11.              On 6 June 2019 the parties were sent an order of EJ Davies.  This required the claimant by 13 June to “confirm the basis on which she says she was dismissed and why that was an unfair dismissal” and to “confirm whether she seeks to advance any other type of claim”.  A preliminary hearing (PH) was fixed for 4 July, among other things to clarify the claims and to consider whether any of them should be the subject of a strike-out order or a deposit order. 

 

12.              On 12 June 2019 solicitors for the claimant sent a document to the tribunal which stated that during the course of her employment she had suffered from the following:

“a) Sexual harassment - complaints have been made to the management whom have ignored the claimant, was told that the matter was dealt with in house, the claimant never reported to the police, we advised the claimant to report the matter to the police the former employees discouraged her to report the matter (please see exhibit marked BS 1)

 

b) Constructive Dismissal/Discrimination - The claimant has various grievances that management was aware of (see letter of the 21st of November attached marked BS 2) as a result of the continued harassment, the claimant was left with no option other than to hand him her notice, she was driven to do this.

 

c) The Claimant claims that she was always singled out (a few examples are on the letter attached[)]

 

d) Bullying and Harassment - the Claimant claims stress in the work place, and is undergoing extensive therapy with Mr Ashraf and is on medication.

 

e) Loss of Earnings - The Claimant is unable to find suitable employment due to her mental wellbeing.

 

f) Loss of Pension.”

 

 

13.              The document also asserted that the claimant had been unable to provide clear instructions as she had had a mental breakdown.  Attached to the document was what appears to have been an early draft of the 28 November 2018 letter, dated 21 November 2018. 

 

14.              On 4 July 2019 a PH took place before EJ Lancaster.  Both parties were represented.  The minute recorded that it had not proved possible to clarify the issues or make orders as envisaged by the order of EJ Davies.  The hearing was adjourned and relisted to 28 August 2019 on which occasion the tribunal would also consider any application to amend the claim and whether time should be extended in respect of any claims to be added.

 

15.              The judge observed, in respect of the materials provided on 12 June, that it was conceded that the particulars of unfair dismissal were inadequate.  The judge continued:

“2. … There is, however, for the first time, specific reference made to “sexual harassment” and Mr Wiltshire confirmed today that it is intended to bring a complaint under section 26 (2) of the Equality Act 2010. Mr Wiltshire has also indicated today an intention to seek to amend further to add complaints of public interest disclosure detriment (or victimisation under [section] 27 of the Equality Act) arising out of the grievance raised in respect of the alleged sexual harassment.”

 

 

16.              The judge observed that the harassment complaint was significantly out of time, the last alleged act having been on 28 March 2018, but noted also the factual dispute as to whether the claimant had received the grievance outcome letter dated 22 May at that time.  The judge directed the claimant to present a fully particularised draft amended claim, together with any formal request in writing to amend the claim and any witness statement relied on in support her argument that it would be just and equitable to extend time, by 22 July 2019.  The respondent was then to provide any witness statement in response on the time point and any submissions objecting to the application to amend.

 

17.              On 22 July 2019 the claimant’s solicitors served a further and better particulars document.
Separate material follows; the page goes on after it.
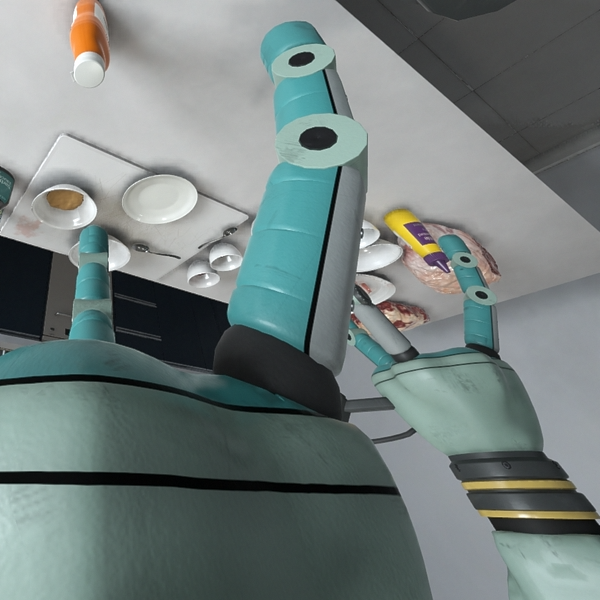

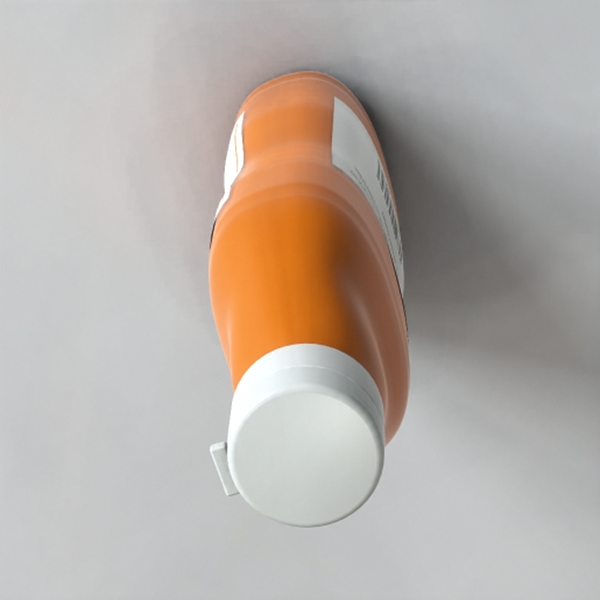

This asserted that the matters complained of in the claim form statement together amounted to a cumulative breach of the implied duty of trust and confidence, with the last straw being a failure to support the claimant on 8 November 2018 when her team leader was on holiday.  The allegations of sexual harassment were as set out in paragraph 1 of that statement.  I interpose that paragraph 1 had given an account of the three alleged incidents involving the HR manager in March 2018. 

 

18.              As to victimisation, the protected act was said to be the April grievance about that alleged harassment, and the detrimental treatment was said to be all the various conduct from thereafter up until November, referred to in the original particulars.  It was alleged that the respondent had thereby been seeking to manage the claimant out of the business.  As to limitation, in respect of any act or omission that was not a continuing act, it was just and equitable to extend time and “any such claim is additional to and overlaps with the constructive dismissal complaints presented within time”.

 

19.              At the same time the claimant’s solicitors served an application to amend the particulars of claim to include claims of harassment related to sex and victimisation.  After referring to Selkent Bus Co Limited v Moore [1996] ICR 836 EAT and Cocking v Sandhurst (Stationers) Limited [1974] ICR 650, a section dealing with the sexual harassment claim began as follows:

“4. The Claimants [sic] ET1 does not specifically bring a claim for Sexual Harassment however the first paragraph of her statement attached to the ET1 outlines the acts of Sexual Harassment complained of. The Claimant is clearly not attempting to introduce a new factual matrix to her claim. This is a case of re‑labelling of an existing claim following appropriate advice on the way such a claim must be pleaded.”

 

 

20.              It went on to suggest that, as there had been an investigation at the time, the respondent would not be disadvantaged by the passage of time, and referred to the claimant’s witness statement as to why it would be just and equitable to extend time.  As to victimisation, it was said that the respondent’s dealings with the claimant changed after she made the sexual harassment allegations.  She relied on all the matters after that date raised in her claim form.  The last act of victimisation was on 8 November 2018, so that, had a victimisation claim been identified in the claim form itself, it would have been in time.  This was said to be a case of re‑labelling in circumstances where the claimant had struggled to articulate her victimisation claim previously at a time when she was unwell.  It was said again that she had suffered some form of nervous breakdown in February 2019. 

 

21.              On 5 August 2019 the respondent tabled an objection to the application to amend, supported by a witness statement from Ms Hickling stating that she had personally hand‑delivered the grievance outcome letter to the claimant on 22 May 2018. 

 

The Decision Under Appeal

22.              There was a PH on 28 August 2019 before EJ Shulman.  Both parties were represented.  In a reserved decision the judge struck out the claim of unfair dismissal and refused both the amendment applications.  After reciting the history of the litigation and setting out the law, including pertinent authorities, section 5 of the tribunal’s reasons was headed “Facts” but it then had the subheading:

“In so far as these could be ascertained after careful review of oral evidence and from the bundle agreed for this hearing, the Tribunal records the following as being relevant to those matters and/or the applications before it.”

 

23.              The tribunal listed each of the allegations of treatment of which the claimant complained in the period from January to November 2018, interpolating the respondent’s brief position in response.  The tribunal set out the warnings that the claimant had received over matters of absence and lateness.  It set out the substance of the claimant's allegations of sexual harassment and the material before it regarding the dispute about whether she had received the 22 May 2018 letter at the time.  It referred to the claimant saying that she had suffered from mental health problems from around September 2018, but stated that it considered that the letters provided to the tribunal did not provide support for that contention.  The tribunal noted that the claimant had instructed solicitors in March 2019, but that no claim of sexual harassment had appeared in the claim form lodged by them.  The tribunal also noted that the alleged perpetrator had left the respondent’s employment in April 2018.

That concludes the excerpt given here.